GAM Star Credit Opportunities (USD)
During the fourth quarter of 2019, financial markets enjoyed a positive trend, as reflected by the performance
of the fund. Spreads on financials’ subordinated debt tightened during
the quarter. The year ended strongly following positive developments related to trade wars and the UK general election. The fund benefited from income during the quarter, as well as from price appreciation of securities held. Despite the continued dovishness of central banks, the 10 year US treasury rate went up during the quarter. Nevertheless, our fund performed strongly demonstrating its low sensitivity to interest rates.
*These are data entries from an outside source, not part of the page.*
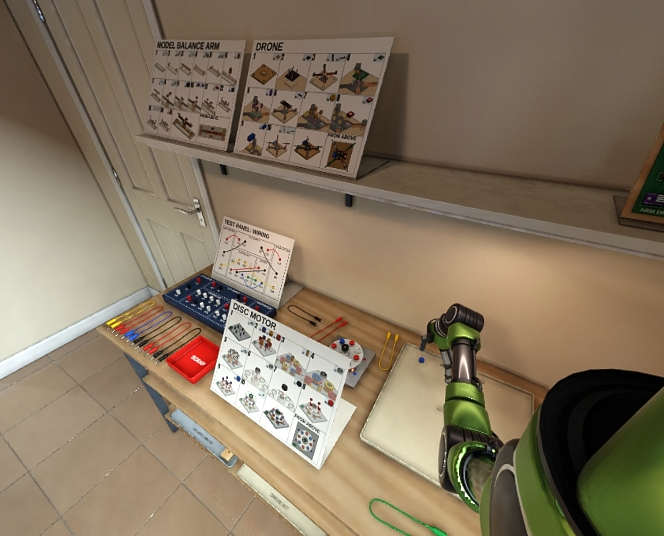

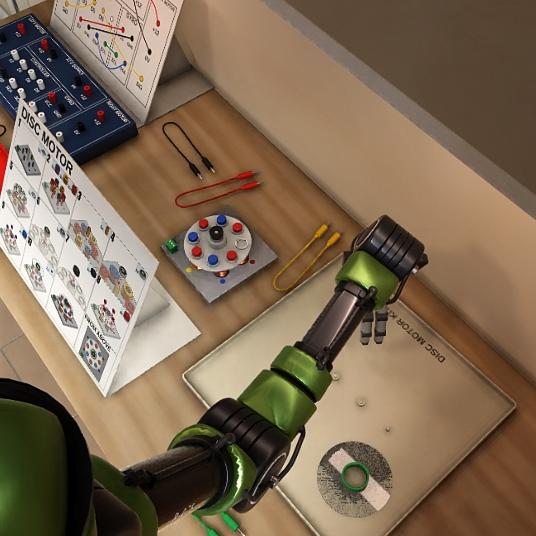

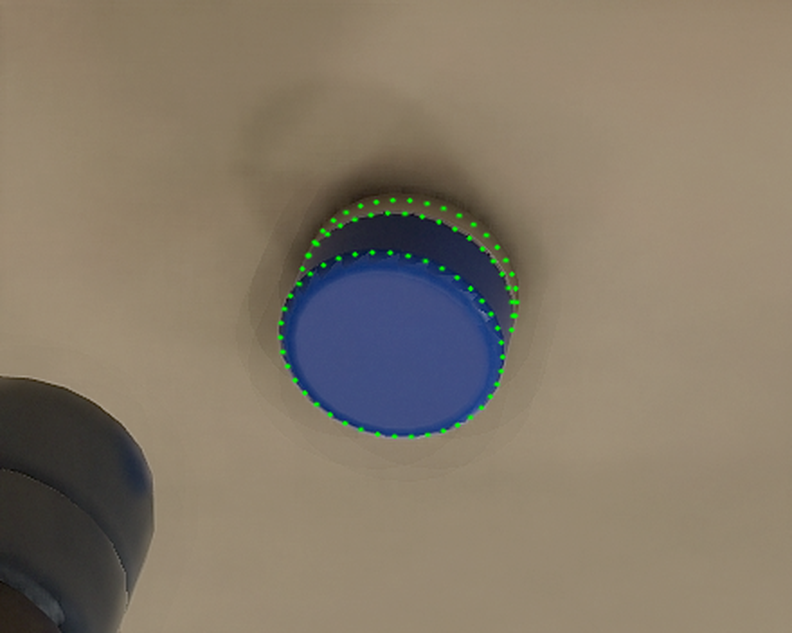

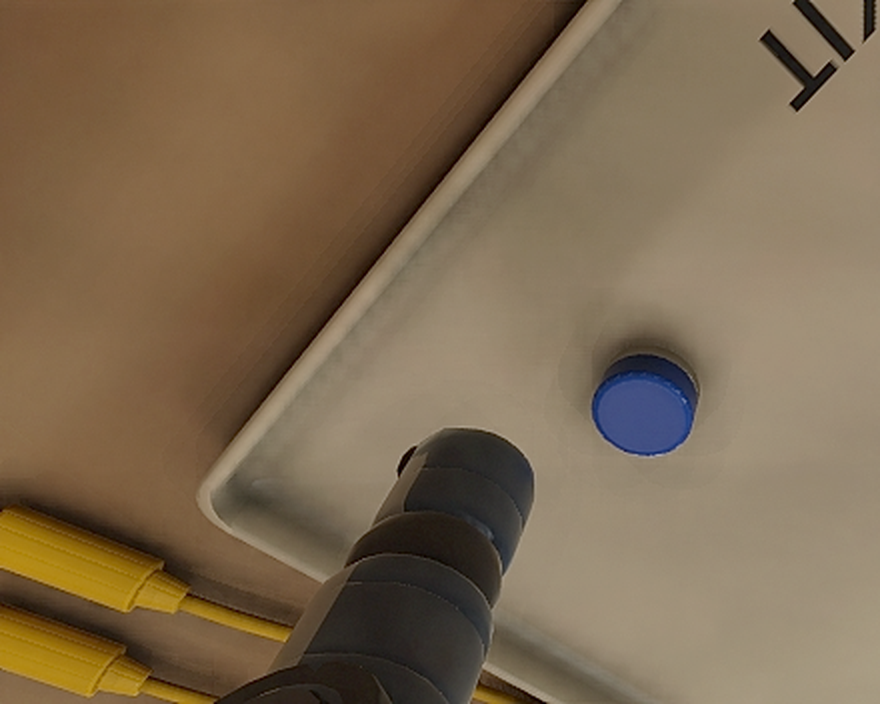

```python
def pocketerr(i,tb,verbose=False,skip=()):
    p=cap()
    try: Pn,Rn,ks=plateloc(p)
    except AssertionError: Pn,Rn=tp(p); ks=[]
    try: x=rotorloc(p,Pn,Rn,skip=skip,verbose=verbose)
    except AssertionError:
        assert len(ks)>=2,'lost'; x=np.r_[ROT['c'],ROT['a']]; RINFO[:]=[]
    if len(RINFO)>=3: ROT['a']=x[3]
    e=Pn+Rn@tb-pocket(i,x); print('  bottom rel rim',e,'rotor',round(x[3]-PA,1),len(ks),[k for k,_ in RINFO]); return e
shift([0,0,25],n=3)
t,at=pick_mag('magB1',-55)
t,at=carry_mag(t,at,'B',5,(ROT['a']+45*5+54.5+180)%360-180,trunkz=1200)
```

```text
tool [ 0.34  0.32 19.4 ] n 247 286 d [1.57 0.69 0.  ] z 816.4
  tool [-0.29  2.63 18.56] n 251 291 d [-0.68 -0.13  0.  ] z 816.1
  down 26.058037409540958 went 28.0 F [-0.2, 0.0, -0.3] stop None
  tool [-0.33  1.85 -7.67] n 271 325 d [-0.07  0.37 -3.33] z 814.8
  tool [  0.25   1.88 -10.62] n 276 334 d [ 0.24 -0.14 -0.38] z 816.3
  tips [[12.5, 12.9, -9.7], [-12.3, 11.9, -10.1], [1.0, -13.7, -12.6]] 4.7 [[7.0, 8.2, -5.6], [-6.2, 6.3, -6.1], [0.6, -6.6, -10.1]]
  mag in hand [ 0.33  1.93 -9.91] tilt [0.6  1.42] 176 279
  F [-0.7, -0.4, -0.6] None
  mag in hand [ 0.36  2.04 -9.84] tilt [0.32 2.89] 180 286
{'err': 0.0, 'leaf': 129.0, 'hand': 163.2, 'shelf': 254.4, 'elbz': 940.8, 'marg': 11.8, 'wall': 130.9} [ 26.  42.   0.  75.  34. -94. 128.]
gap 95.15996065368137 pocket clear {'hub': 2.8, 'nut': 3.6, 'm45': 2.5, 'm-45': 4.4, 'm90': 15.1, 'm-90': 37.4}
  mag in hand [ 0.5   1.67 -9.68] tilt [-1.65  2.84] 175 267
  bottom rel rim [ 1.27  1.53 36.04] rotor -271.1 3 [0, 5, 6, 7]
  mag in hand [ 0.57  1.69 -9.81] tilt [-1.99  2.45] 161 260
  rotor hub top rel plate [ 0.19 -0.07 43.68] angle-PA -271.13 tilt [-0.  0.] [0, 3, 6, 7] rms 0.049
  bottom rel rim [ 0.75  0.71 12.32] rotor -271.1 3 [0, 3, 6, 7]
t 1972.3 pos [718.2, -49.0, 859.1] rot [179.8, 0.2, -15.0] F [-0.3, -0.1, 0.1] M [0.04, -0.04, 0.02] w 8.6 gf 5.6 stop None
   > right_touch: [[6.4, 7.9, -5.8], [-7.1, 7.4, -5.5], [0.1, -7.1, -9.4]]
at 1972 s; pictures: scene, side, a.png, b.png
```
Within this low interest rate environment,
we feel the fund is well positioned by capturing spreads of more than 300 bps. Within the legacy space, security prices continued to benefit from the positive developments linked to a number of issuers redeeming their old-style bonds. However, we feel that there significantly more upside to come. Instruments which have been issued under Basel II and Solvency I do not comply with the new regulatory framework (so-called legacy / grandfathered bonds). Over time,
these bonds are becoming inefficient. Therefore, there is a lot of optionality
in terms of issuers tendering or calling these bonds over coming quarters / years at a significant premium to current prices, as has been demonstrated by Santander, Commerzbank and Ageas. During the quarter, we also saw very strong demand for new issues. Going forward, we expect to continue receiving the high and predictable income from the companies in which we are invested, independent of market conditions. In addition, we believe that the fund should benefit from further price appreciation over the mid- /near term, as already experienced in 2019. Prices may not necessarily rise in a straight line, but given the attractive valuation levels of securities in our area, we believe that there is scope for further spread tightening.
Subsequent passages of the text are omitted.